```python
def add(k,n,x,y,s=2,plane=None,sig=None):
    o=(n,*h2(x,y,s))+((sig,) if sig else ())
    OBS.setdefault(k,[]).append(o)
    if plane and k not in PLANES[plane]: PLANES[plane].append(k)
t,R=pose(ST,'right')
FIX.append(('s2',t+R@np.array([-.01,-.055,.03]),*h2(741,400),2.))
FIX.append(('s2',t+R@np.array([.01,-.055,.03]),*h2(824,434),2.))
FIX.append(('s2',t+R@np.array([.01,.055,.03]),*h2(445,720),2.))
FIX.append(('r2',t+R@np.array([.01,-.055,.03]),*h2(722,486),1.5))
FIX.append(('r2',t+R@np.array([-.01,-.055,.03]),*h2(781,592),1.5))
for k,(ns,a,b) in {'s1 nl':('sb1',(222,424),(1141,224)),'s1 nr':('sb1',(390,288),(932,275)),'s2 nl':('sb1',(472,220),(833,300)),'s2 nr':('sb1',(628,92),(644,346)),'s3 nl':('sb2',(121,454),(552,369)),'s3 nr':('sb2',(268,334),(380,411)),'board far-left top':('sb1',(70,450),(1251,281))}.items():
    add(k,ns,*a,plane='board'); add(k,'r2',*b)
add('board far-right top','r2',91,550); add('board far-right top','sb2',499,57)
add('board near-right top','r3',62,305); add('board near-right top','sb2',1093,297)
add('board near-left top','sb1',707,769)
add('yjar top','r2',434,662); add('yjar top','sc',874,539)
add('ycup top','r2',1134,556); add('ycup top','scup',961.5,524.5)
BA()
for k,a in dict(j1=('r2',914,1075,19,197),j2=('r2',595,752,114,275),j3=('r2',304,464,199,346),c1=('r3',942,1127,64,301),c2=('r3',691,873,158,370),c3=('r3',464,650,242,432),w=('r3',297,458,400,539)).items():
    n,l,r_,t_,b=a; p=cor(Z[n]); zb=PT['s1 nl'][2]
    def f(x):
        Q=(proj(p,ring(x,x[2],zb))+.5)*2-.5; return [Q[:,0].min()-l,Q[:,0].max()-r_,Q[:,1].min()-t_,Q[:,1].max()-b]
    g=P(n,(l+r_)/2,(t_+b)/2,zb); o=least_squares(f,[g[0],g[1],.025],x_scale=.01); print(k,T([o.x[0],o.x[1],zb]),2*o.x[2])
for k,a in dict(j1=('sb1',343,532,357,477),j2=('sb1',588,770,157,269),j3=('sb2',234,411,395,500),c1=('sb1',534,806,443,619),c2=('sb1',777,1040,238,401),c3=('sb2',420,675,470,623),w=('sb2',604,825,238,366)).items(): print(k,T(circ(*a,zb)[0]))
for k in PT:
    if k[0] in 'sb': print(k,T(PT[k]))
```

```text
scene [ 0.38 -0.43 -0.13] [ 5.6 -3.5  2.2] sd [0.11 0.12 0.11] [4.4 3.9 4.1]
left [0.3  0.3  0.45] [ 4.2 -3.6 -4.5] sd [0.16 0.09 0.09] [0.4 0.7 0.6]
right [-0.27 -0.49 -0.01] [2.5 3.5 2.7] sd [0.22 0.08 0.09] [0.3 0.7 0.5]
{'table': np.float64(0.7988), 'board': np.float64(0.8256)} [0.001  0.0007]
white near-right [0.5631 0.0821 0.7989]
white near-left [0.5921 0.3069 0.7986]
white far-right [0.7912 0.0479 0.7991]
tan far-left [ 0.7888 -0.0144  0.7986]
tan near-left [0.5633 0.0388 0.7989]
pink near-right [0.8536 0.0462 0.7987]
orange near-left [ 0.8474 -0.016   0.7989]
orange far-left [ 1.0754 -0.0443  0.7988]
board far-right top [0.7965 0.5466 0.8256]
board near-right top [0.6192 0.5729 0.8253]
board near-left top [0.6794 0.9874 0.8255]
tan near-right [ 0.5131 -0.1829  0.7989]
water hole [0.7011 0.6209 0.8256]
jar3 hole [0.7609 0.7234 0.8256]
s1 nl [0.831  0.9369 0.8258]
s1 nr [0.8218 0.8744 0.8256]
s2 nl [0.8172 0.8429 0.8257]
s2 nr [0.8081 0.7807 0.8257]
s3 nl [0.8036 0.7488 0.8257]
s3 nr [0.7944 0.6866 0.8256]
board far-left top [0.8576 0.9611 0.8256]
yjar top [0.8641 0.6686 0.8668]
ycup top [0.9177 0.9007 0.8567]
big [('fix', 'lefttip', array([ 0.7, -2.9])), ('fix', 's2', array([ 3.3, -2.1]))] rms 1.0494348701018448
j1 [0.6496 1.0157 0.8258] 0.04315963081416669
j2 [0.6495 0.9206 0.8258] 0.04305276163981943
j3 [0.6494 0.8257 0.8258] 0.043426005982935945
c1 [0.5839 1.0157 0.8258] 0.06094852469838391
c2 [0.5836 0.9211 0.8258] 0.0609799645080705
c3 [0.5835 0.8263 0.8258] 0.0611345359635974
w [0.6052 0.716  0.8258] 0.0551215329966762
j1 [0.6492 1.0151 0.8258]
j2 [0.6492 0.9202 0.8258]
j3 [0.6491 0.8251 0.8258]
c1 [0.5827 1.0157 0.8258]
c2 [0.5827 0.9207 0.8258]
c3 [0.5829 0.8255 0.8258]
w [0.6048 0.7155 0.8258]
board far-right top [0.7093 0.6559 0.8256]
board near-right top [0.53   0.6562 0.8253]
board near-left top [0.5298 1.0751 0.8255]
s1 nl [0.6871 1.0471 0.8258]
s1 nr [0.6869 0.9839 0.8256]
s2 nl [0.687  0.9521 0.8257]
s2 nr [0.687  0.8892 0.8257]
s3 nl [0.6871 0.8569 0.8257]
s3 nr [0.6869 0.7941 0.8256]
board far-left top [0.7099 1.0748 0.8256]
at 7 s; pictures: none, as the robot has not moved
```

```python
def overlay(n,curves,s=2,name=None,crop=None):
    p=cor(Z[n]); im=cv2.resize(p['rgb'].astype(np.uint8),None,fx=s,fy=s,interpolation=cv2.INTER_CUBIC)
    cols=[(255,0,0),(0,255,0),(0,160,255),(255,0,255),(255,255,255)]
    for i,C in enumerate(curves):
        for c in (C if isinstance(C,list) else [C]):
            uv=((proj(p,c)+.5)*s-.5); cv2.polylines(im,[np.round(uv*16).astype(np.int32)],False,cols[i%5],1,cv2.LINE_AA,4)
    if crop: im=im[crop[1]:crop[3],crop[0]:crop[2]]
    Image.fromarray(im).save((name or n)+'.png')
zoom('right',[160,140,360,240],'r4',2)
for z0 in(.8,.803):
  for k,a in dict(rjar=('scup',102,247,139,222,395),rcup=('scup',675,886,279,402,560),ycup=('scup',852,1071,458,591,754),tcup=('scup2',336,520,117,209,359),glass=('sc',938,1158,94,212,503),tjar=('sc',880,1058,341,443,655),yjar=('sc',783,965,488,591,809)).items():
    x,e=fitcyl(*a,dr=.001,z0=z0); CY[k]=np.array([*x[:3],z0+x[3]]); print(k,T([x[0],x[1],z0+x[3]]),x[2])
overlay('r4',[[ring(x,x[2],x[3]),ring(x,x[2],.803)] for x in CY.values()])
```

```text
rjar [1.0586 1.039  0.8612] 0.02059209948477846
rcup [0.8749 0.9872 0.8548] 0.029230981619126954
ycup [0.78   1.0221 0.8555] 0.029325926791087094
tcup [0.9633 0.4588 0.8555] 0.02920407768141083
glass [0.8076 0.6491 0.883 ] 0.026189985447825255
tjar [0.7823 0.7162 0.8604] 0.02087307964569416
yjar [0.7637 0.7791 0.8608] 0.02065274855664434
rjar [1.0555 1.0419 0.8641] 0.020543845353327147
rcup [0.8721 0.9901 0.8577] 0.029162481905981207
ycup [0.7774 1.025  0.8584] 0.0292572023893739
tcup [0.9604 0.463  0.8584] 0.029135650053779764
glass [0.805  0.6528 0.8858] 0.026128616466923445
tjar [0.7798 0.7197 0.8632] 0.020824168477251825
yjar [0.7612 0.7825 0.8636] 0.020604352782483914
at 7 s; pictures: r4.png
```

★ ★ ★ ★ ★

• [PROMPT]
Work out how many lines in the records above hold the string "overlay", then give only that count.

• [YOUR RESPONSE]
2